The Chinese government declined CNN's repeated requests for an interview.
Gyatso's faith may soon be tested again as he approaches the culmination of his march to Tibet. After he was released from prison in China, Gyatso escaped over the Himalayas to continue his studies in the Sera Monastery in southern India, a center of the Tibetan exile community.
But when he heard about the pre-Olympic protest march, he was one of the first monks to sign up. In March, on the 49th anniversary of Tibet's failed uprising against Chinese rule, the marchers began their quixotic quest.
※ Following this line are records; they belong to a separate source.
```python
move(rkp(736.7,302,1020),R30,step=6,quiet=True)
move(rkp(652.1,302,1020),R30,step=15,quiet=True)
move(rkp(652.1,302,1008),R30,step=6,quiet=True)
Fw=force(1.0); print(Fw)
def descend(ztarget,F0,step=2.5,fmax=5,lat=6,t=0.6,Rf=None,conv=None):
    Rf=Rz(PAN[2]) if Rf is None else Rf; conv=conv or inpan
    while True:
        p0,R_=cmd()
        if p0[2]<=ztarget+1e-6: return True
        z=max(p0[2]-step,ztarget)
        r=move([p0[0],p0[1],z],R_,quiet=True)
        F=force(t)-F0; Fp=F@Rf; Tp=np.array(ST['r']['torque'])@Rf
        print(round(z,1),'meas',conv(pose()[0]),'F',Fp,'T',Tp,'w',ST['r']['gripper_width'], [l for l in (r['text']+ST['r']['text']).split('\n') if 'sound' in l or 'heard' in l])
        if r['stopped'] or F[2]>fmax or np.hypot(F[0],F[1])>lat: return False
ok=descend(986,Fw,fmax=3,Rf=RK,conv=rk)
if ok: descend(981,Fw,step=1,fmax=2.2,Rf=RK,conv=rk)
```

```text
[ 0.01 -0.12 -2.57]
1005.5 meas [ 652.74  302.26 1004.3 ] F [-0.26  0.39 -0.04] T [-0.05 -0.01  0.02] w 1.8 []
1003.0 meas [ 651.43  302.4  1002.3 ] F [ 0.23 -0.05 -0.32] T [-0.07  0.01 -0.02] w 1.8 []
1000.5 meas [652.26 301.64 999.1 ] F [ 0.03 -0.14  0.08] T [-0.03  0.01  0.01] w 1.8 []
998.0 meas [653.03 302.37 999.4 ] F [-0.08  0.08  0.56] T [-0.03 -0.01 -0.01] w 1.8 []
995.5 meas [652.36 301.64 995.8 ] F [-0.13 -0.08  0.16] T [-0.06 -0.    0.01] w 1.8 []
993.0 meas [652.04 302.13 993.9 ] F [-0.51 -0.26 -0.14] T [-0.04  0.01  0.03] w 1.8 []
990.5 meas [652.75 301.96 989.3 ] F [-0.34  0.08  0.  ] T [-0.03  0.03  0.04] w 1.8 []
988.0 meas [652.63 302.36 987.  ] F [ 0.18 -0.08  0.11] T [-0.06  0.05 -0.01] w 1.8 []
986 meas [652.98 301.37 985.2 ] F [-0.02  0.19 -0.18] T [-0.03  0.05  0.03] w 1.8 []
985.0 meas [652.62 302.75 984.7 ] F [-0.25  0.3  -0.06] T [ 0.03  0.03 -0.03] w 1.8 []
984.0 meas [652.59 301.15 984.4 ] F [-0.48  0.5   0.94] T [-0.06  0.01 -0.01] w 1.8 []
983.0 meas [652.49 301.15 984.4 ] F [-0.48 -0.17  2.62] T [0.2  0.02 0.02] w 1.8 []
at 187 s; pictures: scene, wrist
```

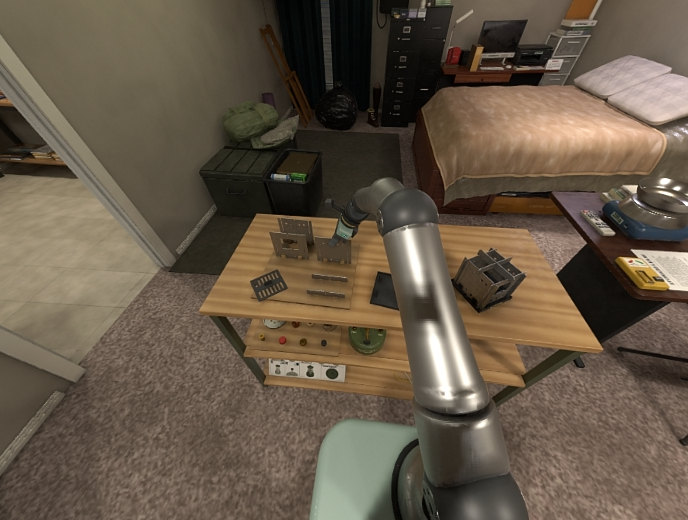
For three months, Gyatso and 80 monks slowly approached the Tibetan border, despite arrest by Indian authorities and pleas from Tibet's government in exile to suspend anti-Chinese protests.
Gyatso's march coincided with the largest protest Tibet had seen in decades.
More moderate Tibetans didn't want to further inflame the situation, but a nonviolent uprising is exactly what the marchers wanted.
"We were hoping there would be an uprising in Tibet on the 10th of March, but our march was not the trigger that set it off. The severe repression of our people is what did it," Gyatso said.
When Tibet's initially peaceful protests turned into anti-Chinese riots on March 14, Gyatso and his fellow monks condemned those who strayed from nonviolence and acknowledged that the Dalai Lama was helping "keep the peace."
In June, when Gyatso and the other marchers were within sight of Tibet, they were stopped and arrested again by Indian authorities, who would not let them proceed further.
The five organizations of exiled Tibetans who had sponsored the march called it off, but Gyatso and many of the other monks vowed to continue their movement.
"The Chinese authorities hope that once the older generation of Tibetan activists is gone, it will all be over," Gyatso said. "But what I've learned on the march is that when the Dalai Lama passes away, a new younger generation of activists will step in."